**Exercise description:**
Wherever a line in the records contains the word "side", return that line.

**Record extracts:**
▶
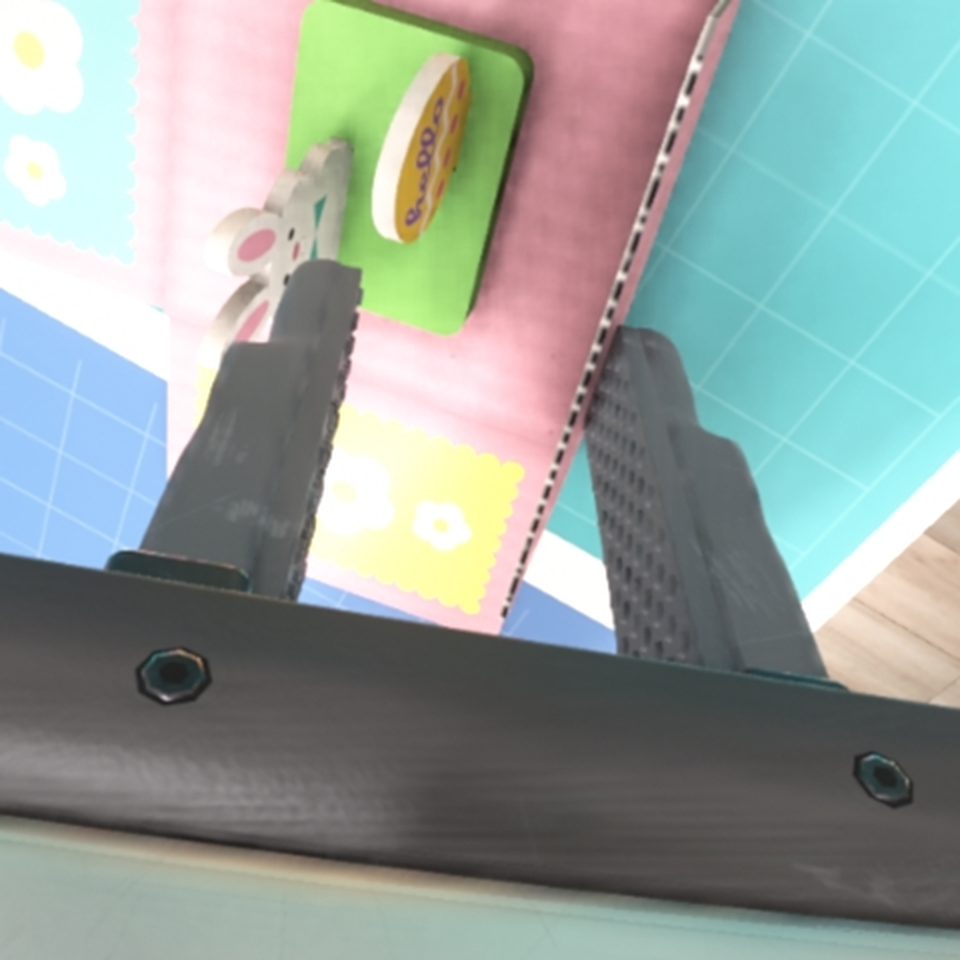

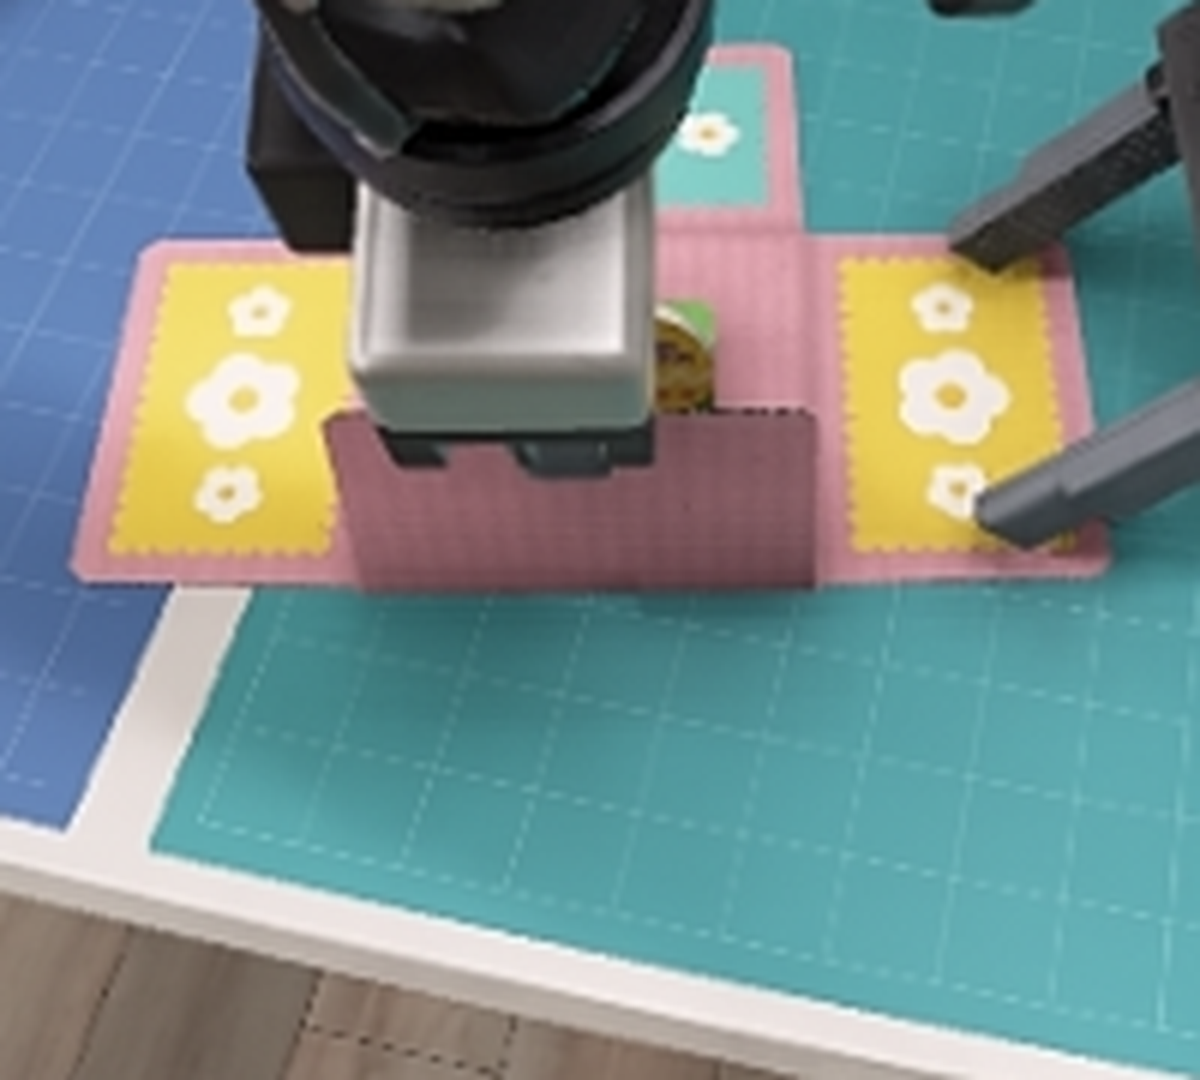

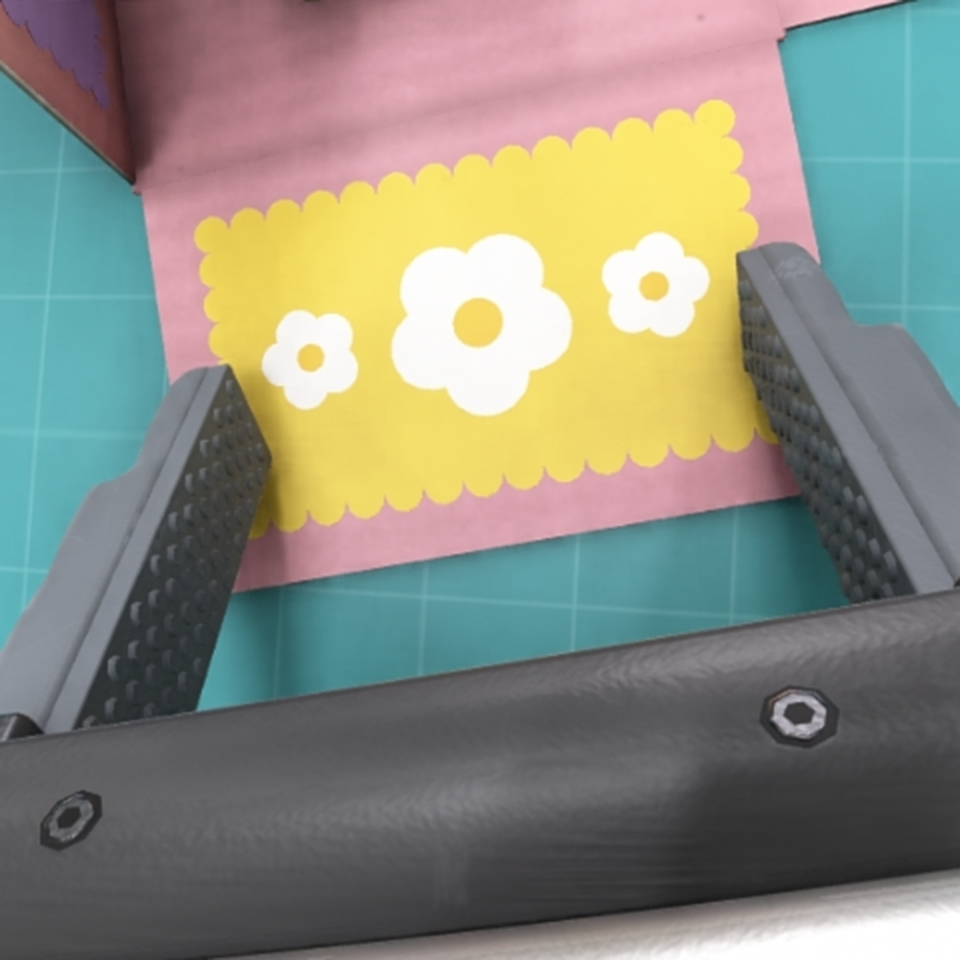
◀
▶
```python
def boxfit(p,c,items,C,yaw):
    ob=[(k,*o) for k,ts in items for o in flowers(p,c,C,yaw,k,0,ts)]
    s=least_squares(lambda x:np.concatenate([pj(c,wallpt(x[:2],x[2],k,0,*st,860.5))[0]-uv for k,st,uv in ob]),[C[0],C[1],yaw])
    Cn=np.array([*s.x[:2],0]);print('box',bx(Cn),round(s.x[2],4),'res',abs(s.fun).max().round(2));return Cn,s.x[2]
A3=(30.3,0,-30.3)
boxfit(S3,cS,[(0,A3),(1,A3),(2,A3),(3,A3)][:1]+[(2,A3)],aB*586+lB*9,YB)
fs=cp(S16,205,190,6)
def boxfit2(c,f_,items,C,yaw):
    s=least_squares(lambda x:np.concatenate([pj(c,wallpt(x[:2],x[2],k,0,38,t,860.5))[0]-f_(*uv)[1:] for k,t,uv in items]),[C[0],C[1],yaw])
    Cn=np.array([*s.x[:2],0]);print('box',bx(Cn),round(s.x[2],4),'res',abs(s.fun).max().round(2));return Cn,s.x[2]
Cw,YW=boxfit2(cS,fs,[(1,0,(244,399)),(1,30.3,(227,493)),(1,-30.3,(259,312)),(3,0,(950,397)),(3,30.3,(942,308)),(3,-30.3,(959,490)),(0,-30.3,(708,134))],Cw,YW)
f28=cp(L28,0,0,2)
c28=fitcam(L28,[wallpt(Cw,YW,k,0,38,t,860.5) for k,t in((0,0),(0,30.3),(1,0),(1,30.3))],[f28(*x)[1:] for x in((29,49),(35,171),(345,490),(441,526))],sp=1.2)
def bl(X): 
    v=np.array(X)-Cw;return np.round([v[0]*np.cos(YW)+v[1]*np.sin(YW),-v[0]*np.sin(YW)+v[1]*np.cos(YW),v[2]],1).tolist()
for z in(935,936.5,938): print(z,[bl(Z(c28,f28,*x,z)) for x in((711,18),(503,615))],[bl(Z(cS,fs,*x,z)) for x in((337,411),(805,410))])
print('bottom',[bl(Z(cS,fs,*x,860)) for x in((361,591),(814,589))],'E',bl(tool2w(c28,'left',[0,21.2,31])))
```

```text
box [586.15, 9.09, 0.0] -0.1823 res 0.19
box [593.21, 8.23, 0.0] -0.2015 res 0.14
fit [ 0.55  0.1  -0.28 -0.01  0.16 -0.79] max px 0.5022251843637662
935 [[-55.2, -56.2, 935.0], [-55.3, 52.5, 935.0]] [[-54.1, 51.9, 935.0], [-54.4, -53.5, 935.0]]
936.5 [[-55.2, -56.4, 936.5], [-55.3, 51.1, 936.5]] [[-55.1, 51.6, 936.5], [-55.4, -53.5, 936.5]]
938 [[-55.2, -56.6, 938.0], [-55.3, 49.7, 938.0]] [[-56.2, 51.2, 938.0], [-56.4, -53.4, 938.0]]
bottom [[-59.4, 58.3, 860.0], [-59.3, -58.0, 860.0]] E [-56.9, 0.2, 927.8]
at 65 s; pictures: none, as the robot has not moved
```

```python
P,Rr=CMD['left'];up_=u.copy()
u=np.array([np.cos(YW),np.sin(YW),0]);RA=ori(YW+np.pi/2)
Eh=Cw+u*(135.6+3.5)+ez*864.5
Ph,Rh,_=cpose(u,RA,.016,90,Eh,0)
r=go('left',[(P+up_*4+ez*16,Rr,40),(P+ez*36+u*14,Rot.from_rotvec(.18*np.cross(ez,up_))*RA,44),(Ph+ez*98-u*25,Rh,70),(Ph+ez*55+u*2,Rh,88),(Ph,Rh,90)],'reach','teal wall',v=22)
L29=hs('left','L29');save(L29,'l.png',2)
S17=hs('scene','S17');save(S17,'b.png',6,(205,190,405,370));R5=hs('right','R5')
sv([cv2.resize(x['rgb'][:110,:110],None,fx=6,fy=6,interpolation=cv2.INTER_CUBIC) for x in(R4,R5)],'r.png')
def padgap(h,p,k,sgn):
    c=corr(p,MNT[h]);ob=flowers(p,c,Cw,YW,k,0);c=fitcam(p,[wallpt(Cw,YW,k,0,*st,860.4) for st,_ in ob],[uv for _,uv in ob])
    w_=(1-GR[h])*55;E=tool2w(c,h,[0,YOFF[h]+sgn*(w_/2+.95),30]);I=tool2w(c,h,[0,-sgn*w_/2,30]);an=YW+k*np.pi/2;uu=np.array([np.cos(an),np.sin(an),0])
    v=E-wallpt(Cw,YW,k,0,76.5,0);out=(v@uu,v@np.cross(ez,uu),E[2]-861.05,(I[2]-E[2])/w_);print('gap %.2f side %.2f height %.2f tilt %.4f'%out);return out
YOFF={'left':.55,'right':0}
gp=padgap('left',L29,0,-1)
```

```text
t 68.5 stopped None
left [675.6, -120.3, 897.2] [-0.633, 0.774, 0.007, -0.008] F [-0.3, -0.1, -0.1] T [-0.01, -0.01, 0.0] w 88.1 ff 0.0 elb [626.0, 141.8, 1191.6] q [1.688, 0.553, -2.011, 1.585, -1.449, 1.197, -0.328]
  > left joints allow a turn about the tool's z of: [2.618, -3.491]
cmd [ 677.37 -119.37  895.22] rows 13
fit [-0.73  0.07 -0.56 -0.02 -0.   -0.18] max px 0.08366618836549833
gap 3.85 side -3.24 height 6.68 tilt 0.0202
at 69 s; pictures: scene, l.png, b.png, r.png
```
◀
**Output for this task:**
    v=E-wallpt(Cw,YW,k,0,76.5,0);out=(v@uu,v@np.cross(ez,uu),E[2]-861.05,(I[2]-E[2])/w_);print('gap %.2f side %.2f height %.2f tilt %.4f'%out);return out
gap 3.85 side -3.24 height 6.68 tilt 0.0202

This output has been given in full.